Hello, one of my favourite subjects. 4mm is DAT tape, I believe. You need to 
find out if they are VAX or unix tapes. There is a VAX DAT tape drive which I 
gave to Jeremy Cockcroft at UCL Chemistry last year - it definitely worked 
about 12 months ago and allowed an early 90's tape to be read. For unix, there 
is an SGI DAT tape drive in Jeremy's lab (also mine ;-) and there is an O2 in 
Medicine which still worked about 4 years ago. I think I'm not really allowed 
into UCL these days as visiting staff, etc, so I probably can't help much 
myself. I would recommend someone called Jim Cheoros who has a living room full 
of tape drives and does this sort of thing as a commercial service 
(dataconversion.co.uk, sorry Charles). You can plead academic poverty and he 
gives you about 50% discount which comes to about £50-£100 per tape.
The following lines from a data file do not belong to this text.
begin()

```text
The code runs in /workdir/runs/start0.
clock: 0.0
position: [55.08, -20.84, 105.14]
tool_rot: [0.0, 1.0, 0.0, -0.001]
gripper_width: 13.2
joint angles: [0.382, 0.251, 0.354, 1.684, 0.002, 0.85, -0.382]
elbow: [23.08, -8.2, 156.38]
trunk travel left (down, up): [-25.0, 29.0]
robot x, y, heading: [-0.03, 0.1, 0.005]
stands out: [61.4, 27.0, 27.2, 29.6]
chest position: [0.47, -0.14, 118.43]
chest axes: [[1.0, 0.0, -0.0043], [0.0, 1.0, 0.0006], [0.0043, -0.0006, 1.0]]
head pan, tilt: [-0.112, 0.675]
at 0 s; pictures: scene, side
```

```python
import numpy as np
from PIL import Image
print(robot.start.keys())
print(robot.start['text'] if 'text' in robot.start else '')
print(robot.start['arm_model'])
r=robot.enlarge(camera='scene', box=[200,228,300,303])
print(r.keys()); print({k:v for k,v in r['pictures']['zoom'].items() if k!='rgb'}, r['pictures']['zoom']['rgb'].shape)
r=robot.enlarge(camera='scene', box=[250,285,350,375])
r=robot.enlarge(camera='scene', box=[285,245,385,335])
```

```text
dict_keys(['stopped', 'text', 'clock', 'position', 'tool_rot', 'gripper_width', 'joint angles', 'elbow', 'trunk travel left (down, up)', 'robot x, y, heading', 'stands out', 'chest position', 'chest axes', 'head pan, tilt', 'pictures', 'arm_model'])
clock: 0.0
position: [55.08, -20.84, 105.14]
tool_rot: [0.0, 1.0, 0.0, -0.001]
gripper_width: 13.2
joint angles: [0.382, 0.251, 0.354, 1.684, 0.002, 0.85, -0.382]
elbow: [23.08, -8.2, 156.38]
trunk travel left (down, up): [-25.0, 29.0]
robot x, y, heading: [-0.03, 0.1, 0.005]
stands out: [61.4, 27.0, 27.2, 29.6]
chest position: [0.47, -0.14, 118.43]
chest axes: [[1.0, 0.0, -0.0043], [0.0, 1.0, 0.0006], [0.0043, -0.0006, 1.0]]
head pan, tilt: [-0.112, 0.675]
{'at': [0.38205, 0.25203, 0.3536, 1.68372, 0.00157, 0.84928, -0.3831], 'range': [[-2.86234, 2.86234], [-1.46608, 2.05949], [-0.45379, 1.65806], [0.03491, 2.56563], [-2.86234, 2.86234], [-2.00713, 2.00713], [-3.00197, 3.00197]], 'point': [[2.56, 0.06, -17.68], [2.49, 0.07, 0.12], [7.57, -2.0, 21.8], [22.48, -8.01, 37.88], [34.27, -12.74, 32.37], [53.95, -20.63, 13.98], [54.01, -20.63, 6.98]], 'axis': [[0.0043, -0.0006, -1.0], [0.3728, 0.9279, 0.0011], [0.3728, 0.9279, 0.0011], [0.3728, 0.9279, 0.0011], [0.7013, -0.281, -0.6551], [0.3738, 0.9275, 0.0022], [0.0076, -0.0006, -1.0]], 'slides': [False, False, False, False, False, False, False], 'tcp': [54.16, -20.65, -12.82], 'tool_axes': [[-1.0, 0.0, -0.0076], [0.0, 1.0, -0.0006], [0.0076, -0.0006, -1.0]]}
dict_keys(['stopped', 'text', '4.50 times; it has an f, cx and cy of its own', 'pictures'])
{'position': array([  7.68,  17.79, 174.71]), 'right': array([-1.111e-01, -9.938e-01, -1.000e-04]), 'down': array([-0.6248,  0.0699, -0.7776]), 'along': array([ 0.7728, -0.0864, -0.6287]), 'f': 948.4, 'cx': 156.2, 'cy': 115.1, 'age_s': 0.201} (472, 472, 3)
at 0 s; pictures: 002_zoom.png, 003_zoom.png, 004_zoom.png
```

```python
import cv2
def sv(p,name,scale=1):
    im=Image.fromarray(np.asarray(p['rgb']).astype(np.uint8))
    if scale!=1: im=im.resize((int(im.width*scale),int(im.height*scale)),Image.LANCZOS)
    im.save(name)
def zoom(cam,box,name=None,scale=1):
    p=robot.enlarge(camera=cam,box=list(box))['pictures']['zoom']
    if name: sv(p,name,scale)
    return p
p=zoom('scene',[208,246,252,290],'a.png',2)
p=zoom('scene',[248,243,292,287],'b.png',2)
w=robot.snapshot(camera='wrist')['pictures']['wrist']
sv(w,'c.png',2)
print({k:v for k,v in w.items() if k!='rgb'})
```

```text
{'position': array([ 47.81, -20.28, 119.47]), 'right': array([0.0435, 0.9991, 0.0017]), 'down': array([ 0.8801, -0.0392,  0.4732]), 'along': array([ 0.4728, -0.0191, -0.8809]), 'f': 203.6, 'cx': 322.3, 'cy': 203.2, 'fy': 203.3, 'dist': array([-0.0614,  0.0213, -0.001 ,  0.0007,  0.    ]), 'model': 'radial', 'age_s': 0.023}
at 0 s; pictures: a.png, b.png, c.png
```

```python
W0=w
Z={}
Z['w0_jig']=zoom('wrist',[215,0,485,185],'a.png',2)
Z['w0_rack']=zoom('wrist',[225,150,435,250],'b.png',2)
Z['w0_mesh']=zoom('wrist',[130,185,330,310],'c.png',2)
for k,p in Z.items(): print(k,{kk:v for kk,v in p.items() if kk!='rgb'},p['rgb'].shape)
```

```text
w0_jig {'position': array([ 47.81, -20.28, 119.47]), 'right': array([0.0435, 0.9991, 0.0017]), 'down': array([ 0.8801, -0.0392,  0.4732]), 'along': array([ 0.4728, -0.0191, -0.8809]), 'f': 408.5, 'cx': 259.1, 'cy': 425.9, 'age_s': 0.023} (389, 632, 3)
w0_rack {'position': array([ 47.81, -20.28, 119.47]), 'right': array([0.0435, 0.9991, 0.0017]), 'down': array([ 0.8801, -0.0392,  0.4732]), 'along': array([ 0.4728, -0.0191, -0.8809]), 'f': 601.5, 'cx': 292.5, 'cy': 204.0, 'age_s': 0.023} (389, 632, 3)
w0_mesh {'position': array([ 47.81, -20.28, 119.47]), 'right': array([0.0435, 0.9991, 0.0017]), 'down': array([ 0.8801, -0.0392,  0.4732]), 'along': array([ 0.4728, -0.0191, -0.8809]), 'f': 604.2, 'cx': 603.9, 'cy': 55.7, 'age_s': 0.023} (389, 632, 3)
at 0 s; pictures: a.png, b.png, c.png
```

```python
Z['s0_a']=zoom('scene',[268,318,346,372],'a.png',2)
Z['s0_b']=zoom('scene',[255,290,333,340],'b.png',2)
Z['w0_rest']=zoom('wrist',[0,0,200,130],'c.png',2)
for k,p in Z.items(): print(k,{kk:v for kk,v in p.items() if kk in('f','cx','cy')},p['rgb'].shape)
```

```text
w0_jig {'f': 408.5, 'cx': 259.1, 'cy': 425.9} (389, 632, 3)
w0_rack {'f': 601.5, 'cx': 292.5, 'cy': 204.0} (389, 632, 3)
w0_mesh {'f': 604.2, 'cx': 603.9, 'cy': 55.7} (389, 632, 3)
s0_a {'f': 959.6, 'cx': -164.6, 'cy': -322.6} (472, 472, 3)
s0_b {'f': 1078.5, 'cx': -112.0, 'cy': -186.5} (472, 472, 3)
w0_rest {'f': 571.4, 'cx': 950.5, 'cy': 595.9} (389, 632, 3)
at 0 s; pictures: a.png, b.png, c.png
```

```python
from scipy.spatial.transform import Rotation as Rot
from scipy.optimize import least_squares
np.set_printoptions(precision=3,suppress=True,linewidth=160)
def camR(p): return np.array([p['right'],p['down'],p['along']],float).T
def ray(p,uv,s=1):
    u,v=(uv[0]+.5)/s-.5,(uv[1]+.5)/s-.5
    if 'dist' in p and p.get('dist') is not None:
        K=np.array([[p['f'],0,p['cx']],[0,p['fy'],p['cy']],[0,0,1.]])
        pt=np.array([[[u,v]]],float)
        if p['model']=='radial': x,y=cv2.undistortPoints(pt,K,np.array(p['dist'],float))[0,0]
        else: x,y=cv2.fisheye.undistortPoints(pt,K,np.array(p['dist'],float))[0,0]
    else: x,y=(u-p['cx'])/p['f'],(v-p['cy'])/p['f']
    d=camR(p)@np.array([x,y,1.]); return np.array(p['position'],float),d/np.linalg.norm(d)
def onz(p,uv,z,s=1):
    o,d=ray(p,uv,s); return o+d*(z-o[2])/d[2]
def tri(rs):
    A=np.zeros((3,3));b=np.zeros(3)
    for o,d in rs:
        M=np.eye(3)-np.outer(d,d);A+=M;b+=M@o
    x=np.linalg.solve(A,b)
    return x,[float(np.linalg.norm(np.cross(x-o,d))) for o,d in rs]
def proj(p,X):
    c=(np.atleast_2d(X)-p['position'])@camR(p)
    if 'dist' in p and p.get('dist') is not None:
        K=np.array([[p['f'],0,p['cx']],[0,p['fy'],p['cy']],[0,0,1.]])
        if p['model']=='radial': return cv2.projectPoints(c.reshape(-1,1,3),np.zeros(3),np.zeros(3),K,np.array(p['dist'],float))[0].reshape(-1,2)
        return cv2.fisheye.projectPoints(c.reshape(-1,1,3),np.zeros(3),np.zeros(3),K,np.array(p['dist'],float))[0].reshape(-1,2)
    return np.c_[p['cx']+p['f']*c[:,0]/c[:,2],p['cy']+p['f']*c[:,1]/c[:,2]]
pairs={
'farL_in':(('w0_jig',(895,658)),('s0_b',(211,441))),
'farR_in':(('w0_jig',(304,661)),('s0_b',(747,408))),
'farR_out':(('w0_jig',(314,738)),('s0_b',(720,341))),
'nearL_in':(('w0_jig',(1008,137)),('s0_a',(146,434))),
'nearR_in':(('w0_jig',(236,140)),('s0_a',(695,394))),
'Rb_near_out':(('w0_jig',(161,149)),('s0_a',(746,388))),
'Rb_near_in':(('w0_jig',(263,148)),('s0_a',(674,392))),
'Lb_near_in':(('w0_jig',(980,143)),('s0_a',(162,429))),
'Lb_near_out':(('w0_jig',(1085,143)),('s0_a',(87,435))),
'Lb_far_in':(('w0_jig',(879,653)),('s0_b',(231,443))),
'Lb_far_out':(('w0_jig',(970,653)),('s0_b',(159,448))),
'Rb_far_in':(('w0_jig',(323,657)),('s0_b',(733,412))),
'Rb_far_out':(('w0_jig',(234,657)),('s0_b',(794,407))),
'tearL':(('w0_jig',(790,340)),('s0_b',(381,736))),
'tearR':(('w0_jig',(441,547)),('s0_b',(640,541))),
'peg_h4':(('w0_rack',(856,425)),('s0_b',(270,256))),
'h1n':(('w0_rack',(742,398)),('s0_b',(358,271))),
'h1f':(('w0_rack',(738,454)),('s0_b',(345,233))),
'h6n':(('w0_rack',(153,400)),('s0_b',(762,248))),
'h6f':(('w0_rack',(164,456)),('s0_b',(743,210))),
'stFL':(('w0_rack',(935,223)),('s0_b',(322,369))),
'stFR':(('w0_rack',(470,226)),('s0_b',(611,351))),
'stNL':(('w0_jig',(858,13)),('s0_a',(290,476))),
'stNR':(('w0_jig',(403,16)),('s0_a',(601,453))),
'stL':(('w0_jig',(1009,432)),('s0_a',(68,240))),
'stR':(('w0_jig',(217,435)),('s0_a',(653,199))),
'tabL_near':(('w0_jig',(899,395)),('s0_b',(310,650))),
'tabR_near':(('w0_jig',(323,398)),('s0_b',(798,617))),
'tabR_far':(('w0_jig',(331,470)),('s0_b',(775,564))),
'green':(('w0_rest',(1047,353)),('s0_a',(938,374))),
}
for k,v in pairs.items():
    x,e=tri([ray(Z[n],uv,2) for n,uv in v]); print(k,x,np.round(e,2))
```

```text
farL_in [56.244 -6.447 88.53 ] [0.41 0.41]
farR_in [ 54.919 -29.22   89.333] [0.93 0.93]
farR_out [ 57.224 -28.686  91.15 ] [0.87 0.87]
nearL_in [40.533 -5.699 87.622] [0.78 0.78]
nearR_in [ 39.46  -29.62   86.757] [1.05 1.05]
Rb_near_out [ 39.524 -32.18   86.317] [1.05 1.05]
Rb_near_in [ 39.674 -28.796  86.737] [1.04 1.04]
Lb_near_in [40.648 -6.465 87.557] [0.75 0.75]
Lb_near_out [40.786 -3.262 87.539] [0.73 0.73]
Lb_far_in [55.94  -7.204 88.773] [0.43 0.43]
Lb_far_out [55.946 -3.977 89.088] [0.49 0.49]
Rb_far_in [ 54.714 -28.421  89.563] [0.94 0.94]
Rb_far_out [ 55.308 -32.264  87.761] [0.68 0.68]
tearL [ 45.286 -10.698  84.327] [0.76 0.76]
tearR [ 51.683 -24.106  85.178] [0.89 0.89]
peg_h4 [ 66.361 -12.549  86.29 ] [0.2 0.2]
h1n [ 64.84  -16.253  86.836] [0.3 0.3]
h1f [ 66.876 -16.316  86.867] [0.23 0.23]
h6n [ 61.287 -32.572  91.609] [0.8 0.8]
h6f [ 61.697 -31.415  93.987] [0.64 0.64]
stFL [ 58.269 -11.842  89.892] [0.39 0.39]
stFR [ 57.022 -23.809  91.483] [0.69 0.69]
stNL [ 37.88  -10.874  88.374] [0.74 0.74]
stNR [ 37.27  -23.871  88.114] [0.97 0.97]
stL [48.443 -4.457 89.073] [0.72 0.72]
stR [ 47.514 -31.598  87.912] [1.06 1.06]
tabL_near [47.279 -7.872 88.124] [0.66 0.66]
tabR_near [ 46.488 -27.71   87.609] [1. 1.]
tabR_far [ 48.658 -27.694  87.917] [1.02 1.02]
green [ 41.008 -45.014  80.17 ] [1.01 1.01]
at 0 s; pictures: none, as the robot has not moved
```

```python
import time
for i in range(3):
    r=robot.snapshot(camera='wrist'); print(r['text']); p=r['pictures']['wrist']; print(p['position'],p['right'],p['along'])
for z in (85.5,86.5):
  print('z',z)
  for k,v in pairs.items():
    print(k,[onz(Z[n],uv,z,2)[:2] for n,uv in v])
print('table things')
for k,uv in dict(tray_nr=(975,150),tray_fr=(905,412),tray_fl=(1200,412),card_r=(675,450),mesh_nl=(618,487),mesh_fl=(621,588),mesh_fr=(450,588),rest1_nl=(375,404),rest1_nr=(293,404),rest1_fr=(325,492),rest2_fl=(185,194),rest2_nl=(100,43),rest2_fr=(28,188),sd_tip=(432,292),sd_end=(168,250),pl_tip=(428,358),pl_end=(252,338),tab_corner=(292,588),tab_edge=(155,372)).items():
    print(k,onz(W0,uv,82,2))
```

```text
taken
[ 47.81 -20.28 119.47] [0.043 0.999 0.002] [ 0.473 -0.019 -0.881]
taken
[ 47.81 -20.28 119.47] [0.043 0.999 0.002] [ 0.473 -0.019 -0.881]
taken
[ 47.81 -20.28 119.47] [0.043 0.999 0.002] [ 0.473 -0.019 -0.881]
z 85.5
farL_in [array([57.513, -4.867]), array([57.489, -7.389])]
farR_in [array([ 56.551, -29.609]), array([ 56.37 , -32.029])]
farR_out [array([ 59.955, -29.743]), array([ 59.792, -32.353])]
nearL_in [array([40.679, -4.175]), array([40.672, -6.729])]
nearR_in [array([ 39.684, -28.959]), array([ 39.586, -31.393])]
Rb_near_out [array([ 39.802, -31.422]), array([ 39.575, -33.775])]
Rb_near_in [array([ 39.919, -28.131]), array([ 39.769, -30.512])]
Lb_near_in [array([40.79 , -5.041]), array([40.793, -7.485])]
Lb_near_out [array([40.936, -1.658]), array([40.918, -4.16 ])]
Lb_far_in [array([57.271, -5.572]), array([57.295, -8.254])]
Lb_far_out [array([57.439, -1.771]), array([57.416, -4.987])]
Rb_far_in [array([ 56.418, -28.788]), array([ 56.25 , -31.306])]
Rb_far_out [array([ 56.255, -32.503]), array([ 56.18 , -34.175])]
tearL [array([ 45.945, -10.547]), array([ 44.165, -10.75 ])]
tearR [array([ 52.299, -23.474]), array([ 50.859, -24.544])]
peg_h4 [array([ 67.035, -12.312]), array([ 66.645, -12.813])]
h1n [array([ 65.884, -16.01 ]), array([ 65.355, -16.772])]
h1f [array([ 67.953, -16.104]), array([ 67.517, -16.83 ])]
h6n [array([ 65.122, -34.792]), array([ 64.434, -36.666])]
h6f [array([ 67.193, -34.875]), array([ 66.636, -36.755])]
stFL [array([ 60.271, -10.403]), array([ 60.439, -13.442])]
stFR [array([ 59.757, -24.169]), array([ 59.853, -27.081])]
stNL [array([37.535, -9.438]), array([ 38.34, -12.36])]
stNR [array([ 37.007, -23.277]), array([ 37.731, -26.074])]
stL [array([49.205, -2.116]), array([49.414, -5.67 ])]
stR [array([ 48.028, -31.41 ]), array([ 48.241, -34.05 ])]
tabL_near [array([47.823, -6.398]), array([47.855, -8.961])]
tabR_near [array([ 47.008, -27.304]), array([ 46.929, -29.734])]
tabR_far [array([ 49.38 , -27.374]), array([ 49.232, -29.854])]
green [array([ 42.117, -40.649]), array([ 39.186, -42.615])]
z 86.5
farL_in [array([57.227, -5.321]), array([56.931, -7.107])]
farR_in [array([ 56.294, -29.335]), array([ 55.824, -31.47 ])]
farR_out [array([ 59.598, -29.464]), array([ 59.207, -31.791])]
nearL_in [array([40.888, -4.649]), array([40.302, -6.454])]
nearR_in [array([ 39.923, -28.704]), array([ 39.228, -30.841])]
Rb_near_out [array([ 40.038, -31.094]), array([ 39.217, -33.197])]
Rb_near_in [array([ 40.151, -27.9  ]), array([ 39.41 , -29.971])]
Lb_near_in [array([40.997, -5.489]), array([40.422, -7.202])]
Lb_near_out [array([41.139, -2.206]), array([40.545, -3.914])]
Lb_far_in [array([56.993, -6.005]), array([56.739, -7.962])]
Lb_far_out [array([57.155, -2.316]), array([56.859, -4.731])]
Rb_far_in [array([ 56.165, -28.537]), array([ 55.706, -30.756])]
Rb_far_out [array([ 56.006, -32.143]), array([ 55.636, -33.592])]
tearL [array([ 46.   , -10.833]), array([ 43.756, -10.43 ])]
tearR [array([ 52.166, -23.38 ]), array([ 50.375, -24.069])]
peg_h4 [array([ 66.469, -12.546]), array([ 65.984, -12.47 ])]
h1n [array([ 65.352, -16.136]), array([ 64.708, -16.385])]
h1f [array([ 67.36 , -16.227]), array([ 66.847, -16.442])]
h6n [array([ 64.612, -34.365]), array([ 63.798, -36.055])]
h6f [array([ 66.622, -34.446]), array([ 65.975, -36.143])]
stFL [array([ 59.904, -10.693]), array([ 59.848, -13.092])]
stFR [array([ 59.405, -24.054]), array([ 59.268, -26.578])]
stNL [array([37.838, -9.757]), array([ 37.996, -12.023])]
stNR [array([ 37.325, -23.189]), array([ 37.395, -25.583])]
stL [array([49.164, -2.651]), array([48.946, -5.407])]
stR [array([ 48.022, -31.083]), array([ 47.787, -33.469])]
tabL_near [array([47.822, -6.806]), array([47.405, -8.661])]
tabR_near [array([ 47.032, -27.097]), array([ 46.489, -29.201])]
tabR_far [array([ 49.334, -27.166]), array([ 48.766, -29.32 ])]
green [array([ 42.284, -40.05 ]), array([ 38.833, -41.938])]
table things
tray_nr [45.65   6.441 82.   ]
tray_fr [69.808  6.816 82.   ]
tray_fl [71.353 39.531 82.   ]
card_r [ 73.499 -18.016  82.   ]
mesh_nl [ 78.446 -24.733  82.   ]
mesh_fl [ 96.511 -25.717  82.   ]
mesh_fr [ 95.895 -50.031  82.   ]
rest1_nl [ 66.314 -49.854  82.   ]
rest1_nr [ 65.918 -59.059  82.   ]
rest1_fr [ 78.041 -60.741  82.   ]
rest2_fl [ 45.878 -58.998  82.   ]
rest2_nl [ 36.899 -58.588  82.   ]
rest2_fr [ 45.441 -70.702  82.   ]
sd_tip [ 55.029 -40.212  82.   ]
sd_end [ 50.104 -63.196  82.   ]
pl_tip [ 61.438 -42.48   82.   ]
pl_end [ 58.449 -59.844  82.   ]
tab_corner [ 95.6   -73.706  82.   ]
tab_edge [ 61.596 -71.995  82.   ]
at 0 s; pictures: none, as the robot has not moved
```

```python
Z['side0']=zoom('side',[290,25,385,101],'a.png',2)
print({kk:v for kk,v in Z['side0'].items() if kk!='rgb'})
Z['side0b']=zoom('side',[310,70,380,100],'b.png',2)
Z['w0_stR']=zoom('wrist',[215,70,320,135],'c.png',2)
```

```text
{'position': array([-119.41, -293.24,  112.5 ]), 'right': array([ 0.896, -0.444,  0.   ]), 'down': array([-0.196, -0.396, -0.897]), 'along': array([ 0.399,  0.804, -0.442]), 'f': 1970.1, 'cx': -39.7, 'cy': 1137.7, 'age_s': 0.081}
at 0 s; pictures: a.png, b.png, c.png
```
It sounds 
like a lot but it's very much less hassle than doing it yourself, esp. in 
current situation. You will find equivalent services in the US, etc.

Best wishes, Jon Cooper. [email protected]

-------- Original Message --------
On 16 Oct 2020, 19:22, Xiong, Jian-Ping wrote:

> Sorry for an unrelated request.
>
> One of my colleagues is trying to fill in the Table 1 from datasets collected 
> ~20 years ago. Unfortunately, the log files were saved on 4mm data tapes 
> (2gb/4gb, I believe). We just couldn't find such old computer to read these 
> tapes in our local areas, so would like to see whether someone in our 
> community might still keep such old computer with 4mm tape drive and willing 
> to help us out. The tapes are located in the United States. Thanks!